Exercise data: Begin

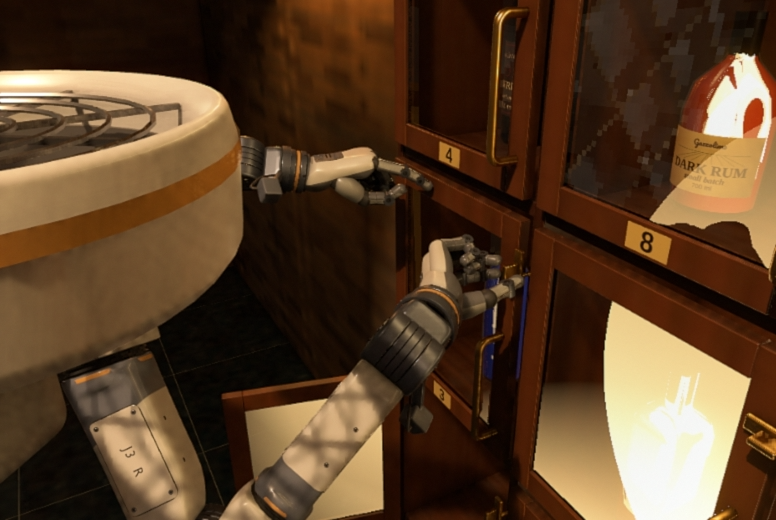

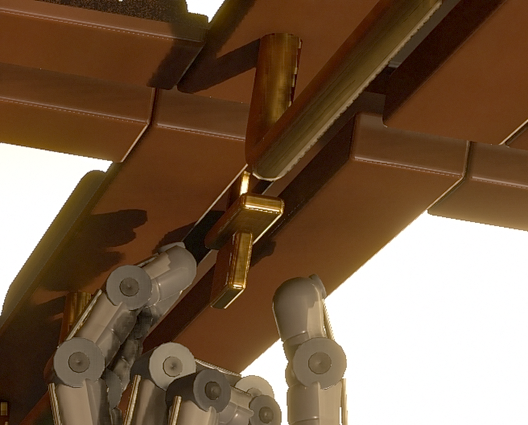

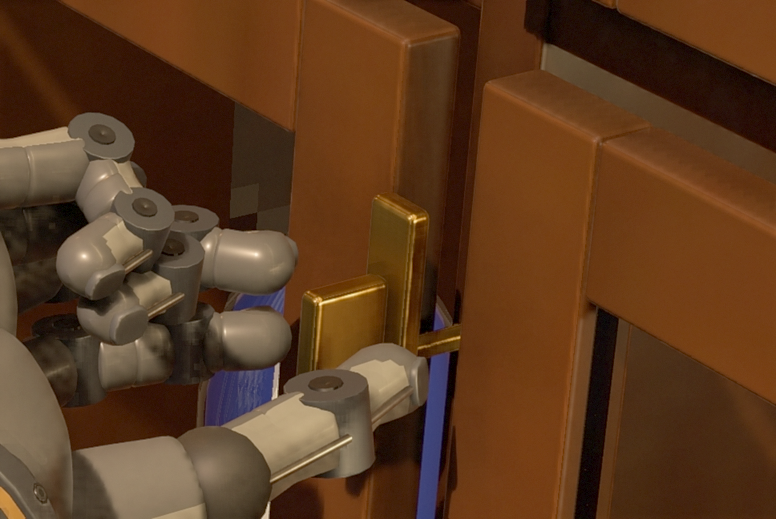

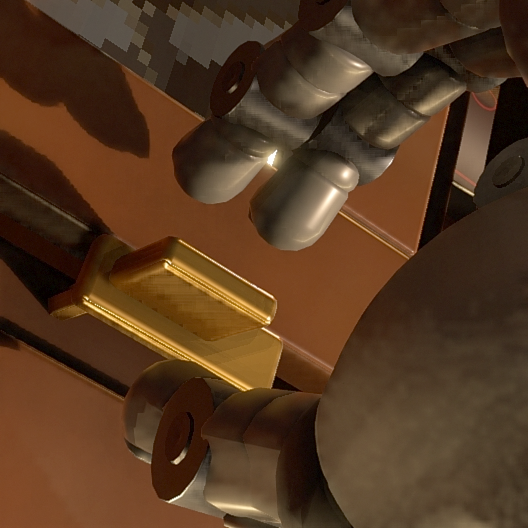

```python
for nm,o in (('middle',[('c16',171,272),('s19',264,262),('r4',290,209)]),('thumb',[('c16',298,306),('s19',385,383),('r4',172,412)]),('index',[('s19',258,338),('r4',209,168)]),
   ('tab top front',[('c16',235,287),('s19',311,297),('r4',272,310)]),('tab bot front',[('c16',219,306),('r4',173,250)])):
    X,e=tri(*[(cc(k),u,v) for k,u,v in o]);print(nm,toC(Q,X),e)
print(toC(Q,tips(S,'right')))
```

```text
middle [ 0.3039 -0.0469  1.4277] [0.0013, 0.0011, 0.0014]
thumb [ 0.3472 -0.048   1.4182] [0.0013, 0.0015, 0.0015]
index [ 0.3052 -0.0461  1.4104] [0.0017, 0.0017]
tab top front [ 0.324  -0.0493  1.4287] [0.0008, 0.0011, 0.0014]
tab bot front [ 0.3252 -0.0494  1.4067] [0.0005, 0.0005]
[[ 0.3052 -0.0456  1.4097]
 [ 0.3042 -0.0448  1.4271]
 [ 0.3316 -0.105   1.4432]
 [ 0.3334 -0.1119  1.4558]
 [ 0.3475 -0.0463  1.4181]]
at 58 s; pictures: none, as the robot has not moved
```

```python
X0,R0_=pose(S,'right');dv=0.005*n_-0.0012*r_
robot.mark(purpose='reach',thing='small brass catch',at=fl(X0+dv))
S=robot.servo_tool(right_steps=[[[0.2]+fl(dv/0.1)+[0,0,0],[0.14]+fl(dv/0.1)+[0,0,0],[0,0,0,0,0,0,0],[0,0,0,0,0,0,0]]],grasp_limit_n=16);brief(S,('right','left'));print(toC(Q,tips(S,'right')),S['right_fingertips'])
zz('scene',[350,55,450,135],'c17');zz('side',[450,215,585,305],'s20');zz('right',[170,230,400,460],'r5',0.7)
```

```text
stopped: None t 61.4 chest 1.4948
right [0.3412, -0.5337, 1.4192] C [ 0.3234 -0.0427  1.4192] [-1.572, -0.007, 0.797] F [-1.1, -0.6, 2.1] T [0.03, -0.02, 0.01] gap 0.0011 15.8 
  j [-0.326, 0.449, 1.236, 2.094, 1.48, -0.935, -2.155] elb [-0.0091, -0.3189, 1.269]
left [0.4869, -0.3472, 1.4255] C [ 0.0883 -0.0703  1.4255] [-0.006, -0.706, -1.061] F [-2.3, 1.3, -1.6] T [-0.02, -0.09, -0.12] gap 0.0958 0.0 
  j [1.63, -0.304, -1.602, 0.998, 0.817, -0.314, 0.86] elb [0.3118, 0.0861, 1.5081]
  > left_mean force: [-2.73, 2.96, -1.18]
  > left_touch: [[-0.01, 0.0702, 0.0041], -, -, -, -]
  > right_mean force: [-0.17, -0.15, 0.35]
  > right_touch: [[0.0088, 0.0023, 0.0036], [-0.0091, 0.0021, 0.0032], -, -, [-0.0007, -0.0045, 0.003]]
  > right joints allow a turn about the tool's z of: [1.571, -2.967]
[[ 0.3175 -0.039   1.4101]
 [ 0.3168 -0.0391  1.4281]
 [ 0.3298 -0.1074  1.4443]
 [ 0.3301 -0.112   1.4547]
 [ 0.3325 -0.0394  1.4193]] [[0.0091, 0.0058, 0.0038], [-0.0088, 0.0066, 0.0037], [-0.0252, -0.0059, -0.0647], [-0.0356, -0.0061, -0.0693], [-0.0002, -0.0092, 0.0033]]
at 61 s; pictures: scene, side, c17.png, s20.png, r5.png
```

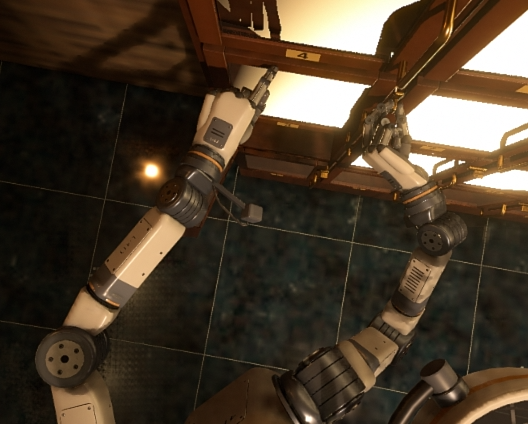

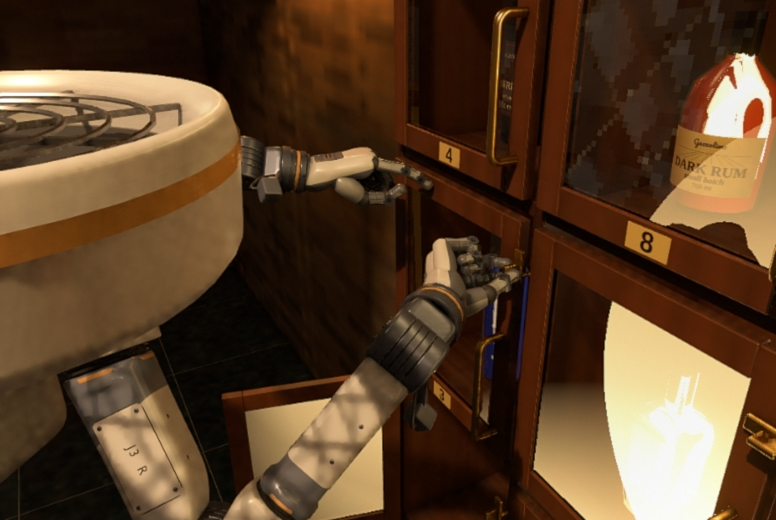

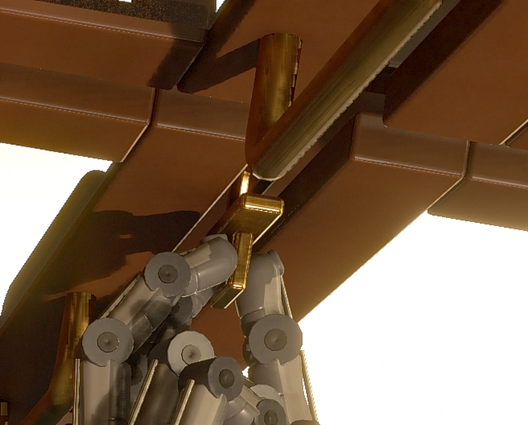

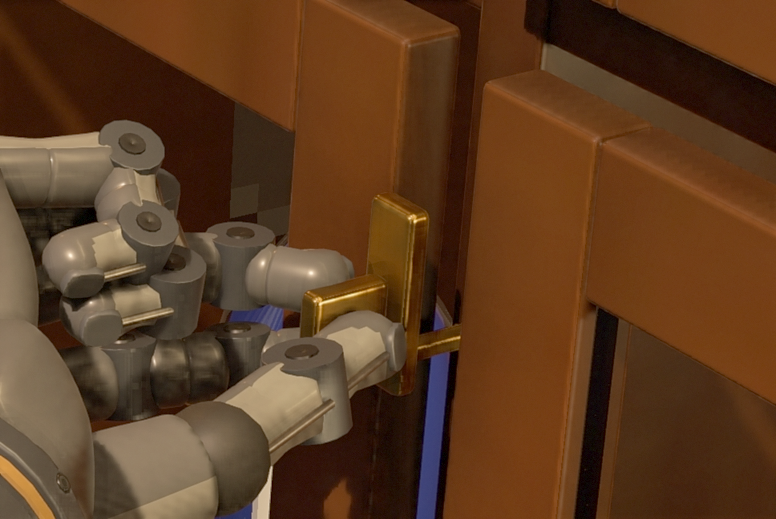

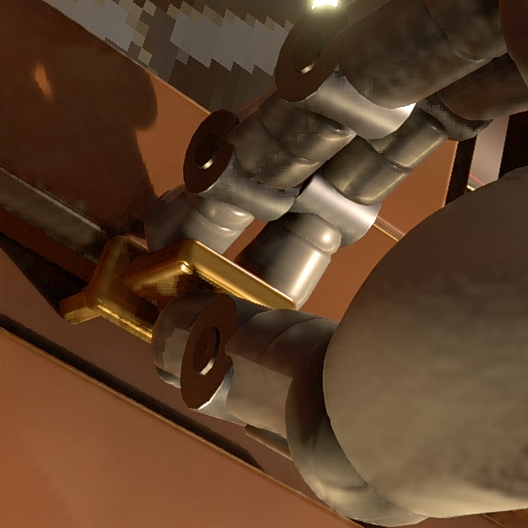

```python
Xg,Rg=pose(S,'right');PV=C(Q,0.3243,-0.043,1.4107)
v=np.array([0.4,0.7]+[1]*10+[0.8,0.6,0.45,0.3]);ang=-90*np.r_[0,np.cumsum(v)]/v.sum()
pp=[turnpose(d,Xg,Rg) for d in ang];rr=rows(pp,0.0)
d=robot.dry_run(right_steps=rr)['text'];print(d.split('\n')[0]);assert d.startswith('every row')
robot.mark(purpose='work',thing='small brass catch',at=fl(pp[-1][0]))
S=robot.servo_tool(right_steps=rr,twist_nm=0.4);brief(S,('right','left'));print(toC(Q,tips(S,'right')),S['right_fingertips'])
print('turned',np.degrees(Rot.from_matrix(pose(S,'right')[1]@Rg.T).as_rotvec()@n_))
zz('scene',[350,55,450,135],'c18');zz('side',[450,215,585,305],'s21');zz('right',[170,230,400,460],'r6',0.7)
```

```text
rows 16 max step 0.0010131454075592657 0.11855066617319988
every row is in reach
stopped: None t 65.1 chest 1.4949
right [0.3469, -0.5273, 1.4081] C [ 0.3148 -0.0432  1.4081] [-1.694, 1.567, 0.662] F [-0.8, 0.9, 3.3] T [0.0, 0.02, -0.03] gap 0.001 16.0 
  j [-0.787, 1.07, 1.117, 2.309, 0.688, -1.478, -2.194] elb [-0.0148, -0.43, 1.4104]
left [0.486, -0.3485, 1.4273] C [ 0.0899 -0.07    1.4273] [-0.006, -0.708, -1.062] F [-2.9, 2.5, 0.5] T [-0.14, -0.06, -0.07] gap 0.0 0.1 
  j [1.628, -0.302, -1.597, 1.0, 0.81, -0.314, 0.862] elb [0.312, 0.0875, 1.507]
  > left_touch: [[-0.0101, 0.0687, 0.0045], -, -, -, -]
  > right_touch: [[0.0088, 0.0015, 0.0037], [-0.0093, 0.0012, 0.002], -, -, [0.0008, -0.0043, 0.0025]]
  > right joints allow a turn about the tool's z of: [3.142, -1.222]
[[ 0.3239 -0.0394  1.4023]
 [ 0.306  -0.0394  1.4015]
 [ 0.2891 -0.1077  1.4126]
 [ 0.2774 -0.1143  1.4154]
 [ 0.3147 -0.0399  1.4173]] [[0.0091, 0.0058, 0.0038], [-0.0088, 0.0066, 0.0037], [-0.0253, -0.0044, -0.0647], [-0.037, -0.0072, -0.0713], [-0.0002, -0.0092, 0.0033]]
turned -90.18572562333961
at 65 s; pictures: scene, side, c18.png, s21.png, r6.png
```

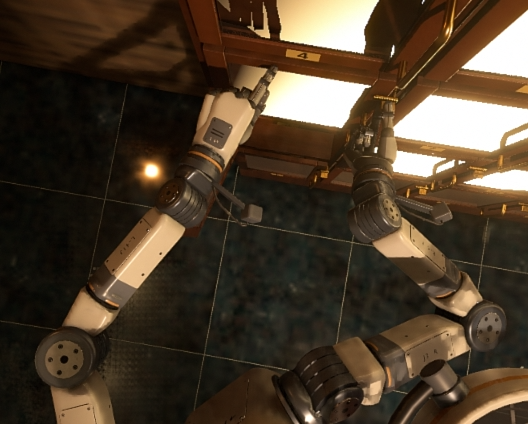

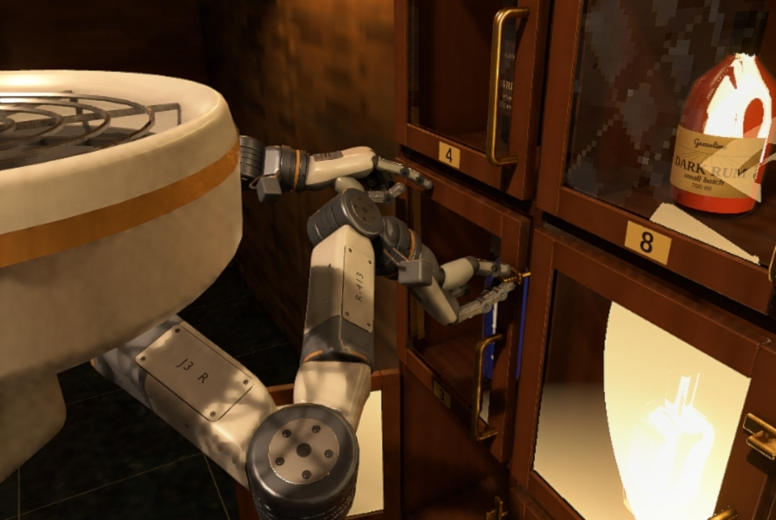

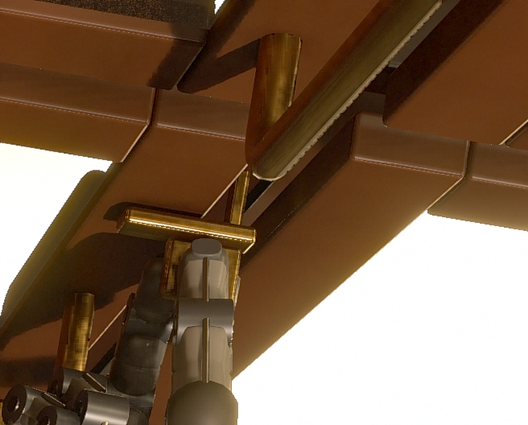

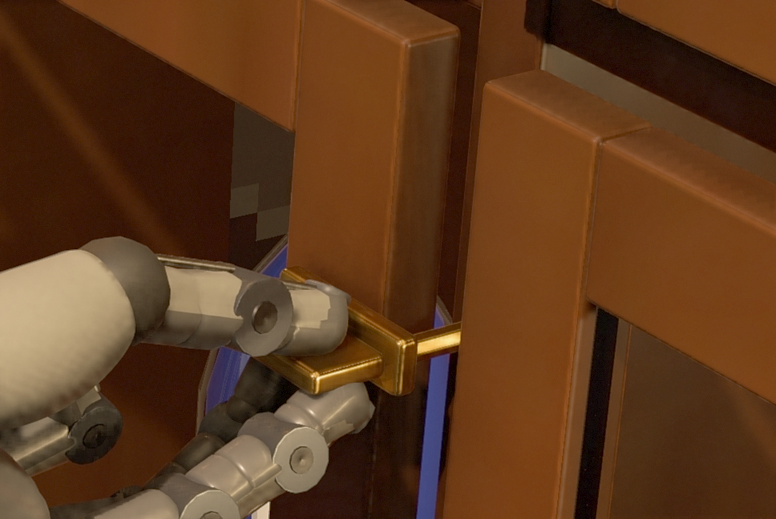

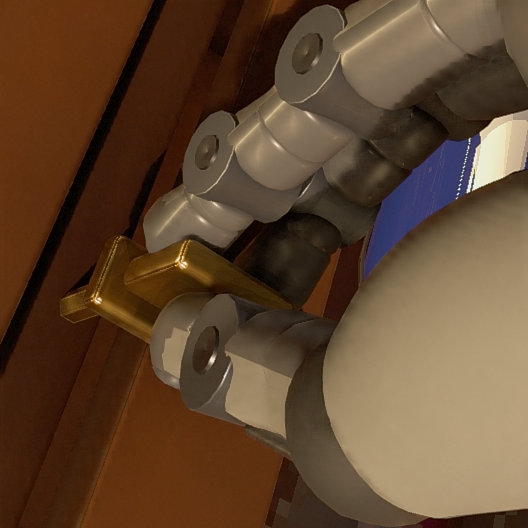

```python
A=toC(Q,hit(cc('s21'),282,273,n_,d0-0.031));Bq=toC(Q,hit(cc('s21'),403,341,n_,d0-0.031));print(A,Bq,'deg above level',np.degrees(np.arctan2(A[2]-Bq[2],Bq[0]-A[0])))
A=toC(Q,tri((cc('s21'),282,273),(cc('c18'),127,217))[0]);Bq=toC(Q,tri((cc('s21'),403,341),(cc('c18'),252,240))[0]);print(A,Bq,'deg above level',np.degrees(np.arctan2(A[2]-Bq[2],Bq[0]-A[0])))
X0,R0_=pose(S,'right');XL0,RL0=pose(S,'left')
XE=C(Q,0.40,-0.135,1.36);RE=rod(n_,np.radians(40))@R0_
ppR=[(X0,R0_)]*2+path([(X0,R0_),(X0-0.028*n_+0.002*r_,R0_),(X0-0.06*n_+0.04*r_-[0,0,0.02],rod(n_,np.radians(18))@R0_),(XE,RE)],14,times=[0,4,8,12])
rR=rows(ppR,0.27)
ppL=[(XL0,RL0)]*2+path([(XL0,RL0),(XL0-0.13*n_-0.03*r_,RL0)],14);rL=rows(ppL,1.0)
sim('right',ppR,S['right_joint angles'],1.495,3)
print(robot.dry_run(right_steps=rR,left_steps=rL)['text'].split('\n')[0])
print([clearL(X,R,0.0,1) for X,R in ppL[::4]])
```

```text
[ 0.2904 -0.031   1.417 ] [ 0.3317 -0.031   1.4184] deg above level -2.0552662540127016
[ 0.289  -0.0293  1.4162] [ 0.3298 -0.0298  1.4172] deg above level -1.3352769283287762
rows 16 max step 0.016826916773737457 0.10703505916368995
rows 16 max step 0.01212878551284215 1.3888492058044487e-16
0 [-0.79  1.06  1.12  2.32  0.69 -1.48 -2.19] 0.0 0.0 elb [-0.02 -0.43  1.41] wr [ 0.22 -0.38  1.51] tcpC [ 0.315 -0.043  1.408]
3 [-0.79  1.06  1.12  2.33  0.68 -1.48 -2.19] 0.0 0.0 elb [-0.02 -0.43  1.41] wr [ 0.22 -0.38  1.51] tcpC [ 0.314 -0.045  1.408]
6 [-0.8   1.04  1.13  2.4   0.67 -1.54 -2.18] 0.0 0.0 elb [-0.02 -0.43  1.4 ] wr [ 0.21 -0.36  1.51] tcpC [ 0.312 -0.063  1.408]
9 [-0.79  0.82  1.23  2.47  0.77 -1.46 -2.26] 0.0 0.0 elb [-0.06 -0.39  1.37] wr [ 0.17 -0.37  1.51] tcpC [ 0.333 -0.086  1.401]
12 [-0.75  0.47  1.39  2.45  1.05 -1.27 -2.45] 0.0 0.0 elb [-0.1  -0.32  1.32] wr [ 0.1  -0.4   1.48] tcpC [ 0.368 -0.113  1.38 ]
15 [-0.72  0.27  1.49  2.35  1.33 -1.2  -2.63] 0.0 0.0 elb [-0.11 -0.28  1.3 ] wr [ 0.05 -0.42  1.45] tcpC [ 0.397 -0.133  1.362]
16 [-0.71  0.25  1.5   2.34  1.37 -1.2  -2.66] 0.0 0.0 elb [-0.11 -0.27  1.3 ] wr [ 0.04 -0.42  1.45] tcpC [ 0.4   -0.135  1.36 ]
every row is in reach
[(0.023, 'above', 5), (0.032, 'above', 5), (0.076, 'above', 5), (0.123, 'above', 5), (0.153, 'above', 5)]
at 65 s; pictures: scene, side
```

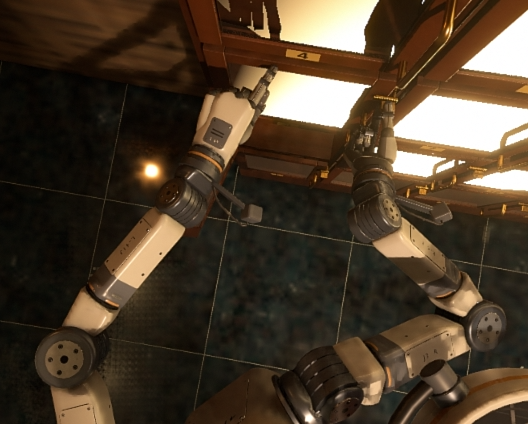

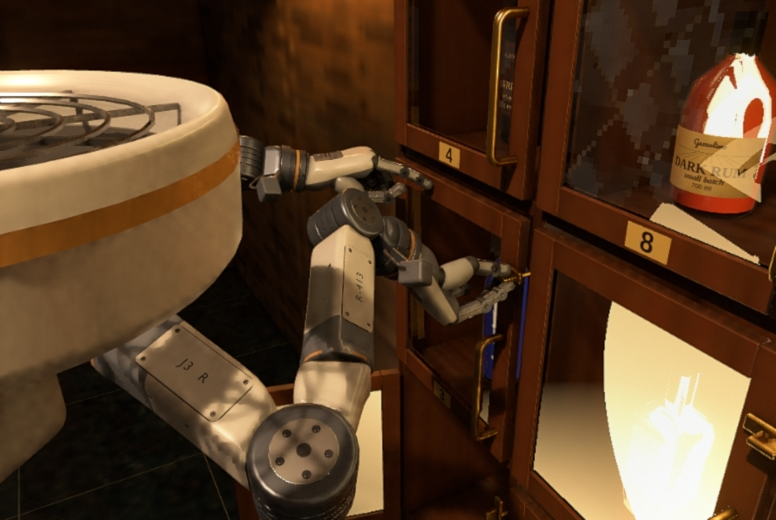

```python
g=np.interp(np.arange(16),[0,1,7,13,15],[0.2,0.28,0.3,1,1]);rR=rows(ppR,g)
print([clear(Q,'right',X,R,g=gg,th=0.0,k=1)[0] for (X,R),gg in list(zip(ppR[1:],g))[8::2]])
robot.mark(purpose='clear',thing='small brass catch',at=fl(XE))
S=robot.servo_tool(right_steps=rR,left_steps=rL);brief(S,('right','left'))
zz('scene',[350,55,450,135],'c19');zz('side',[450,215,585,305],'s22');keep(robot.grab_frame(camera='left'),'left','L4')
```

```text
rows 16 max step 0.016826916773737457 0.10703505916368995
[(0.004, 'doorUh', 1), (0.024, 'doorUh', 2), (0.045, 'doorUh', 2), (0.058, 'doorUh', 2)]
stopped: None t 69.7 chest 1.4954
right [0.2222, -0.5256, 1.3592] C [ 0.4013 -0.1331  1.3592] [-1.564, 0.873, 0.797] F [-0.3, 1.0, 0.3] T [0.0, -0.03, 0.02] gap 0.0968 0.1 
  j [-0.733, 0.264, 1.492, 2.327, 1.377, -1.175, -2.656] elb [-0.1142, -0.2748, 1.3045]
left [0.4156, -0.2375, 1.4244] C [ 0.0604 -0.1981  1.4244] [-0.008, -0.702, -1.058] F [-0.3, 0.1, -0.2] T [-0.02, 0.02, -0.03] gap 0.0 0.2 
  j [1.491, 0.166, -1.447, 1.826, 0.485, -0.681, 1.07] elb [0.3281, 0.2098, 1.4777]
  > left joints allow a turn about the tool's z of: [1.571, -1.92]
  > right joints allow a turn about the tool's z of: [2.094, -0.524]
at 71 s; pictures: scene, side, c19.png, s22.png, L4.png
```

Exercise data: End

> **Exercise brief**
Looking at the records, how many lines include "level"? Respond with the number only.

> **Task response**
4